Slint

Indie Rock

États-Unis

Spiderland

1991

Chronique

par Falbala

L'écoute de Spiderland est une expérience unique dont personne ne sort indemne. Au-delà de toutes les analyses, dissections, interprétations, décompositions, au-delà de l'impact et de l'influence de cet album, érigé à juste titre en chef-d'oeuvre, il reste une musique indéfinissable, inclassable, infiniment subtile et complexe, dont la force et la profondeur mènent aux limites du supportable.

Car Slint transcende toutes les musiques, créant la sienne propre, aux réminiscences sublimes. Et les chansons, telles des poèmes frissonants, s'écoulent comme autant de songes frôlant le cauchemar, perdus dans des brumes opaques et lugubres. Immersion dans un monde étrange, sombre et inquiétant.
Dérive au long d'une musique fascinante, chaotique et lancinante.
Malaise latent, menace larvée, souffrance imminente.
Jaillissement de sons aigüs, acérés, cinglants, transperçant la chair, vrillant synapses et neurones. Musique insidieuse, triturant le corps et l'âme jusqu'aux spasmes nauséeux, musique hypnotique qui prend possession de l'esprit et le taraude sans relache. Spoken words énigmatiques, glaçant les sens et le sang ("Nosferatu Man").
Tension permanente, immanente.
Sur cet exquis supplice, viennent, telles de délicates et légères feuilles mortes, se déposer des mélodies d'une fragile nudité, frêles et vulnérables ; les spoken words se font alors carressants, rassurants et sensibles. Remission éphémère, havres incertains où la mélancolie mène à un obscur désespoir, où l'amour, impuissant, devient dissonant et disharmonique, où, toujours, le malaise, l'inquiétude s'insinuent, s'amplifient, jusqu'à dominer, jusqu'à tyranniser ("Washer").
Angoisse, tourment, prostration.
Et quand les riffs se font plus puissants, plus violents et la tension extrême, le corps, au bord de la rupture, n'est plus que nerfs à vif et se recroqueville en position foetale. La tête entre les mains, dans un balancement névrosé, on s'adonne comme une drogue à cette musique déréglée. Et les cris déchirants de détresse, désespérés, qui clôturent l'album, n'apportent aucun soulagement, aucune consolation, ne laissant à chacun que solitude et désarroi ("Good Morning Captain").

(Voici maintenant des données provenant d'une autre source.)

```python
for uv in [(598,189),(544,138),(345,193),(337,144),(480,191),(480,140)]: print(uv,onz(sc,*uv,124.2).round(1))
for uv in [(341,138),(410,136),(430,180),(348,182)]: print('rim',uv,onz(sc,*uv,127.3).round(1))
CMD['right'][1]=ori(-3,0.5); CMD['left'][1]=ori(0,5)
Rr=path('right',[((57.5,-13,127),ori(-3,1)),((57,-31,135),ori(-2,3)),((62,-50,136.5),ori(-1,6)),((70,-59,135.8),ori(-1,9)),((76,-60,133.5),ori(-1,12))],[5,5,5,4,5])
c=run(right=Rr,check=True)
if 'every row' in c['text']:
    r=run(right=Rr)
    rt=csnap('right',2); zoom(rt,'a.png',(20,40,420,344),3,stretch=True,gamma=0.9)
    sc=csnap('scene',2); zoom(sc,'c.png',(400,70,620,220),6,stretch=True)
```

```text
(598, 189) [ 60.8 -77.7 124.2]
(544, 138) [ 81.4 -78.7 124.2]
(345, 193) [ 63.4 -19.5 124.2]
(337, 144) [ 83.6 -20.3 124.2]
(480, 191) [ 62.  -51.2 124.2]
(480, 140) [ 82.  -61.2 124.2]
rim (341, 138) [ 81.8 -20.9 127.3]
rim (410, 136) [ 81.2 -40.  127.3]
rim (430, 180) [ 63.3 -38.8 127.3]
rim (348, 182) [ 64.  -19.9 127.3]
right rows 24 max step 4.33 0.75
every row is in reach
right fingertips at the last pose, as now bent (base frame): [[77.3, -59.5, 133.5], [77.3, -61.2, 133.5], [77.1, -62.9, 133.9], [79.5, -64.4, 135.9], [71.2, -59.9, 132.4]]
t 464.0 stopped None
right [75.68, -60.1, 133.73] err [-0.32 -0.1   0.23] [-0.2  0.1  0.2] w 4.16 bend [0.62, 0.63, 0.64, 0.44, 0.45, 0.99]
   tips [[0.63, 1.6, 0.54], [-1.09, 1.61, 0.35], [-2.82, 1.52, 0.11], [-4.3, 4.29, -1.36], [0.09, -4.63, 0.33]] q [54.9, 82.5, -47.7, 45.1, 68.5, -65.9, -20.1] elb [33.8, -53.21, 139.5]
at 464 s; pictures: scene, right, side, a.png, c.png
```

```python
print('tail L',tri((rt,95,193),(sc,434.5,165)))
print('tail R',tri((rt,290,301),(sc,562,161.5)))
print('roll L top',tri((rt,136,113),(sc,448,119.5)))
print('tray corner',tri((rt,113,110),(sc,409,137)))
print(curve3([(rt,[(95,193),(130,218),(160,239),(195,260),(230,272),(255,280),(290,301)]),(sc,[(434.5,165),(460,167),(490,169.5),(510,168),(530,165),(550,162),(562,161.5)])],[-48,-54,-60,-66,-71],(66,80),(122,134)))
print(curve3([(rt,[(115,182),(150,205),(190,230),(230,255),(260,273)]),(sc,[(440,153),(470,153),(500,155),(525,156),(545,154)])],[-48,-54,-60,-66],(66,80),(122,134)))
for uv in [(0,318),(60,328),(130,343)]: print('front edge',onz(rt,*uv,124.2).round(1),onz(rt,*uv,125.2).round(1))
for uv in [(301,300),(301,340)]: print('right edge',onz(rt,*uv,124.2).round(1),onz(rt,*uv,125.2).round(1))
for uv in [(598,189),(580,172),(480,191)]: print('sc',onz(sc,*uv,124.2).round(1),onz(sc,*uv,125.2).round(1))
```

Et souvent, lors des mornes journées automnales, quand les larmes de pluie s'abattent sur les vitres, les mélodies de Slint et les mots de Baudelaire s'enlacent et s'enchevêtrent. Et de mes yeux embués coulent des larmes, car Spiderland n'est autre que le reflet de nos vies.

19

Sur Myspace, en live : For Dinner, Nosferatu Man, Breadcrumb Trail

Les critiques des lecteurs

Moyenne 18.67
Avis 6
DustyTill May 25, 2019 12:11
Meilleur album de tous les temps. Tout le reste est superfétatoire.
20 / 20
Chorizo May 9, 2009 13:00
Une claque émotionnelle, en tension. Le ventre noué tout le long. L'écoute est douloureuse, sur la brèche, "Washer" est à ce titre un bijou à tirer les larmes.



Au-delà du ressenti, ce disque est aussi au carrefour des genres, navigant entre post-rock, spoken words, grunge. Fondateur et culte.
18 / 20
vince-shi December 6, 2007 19:00
Superbe chronique. L'album est grandiose, doucement mélancolique, sous tension constante. Et le son est tout bonnement génial. Je le classe sans problème dans mes albums préférés.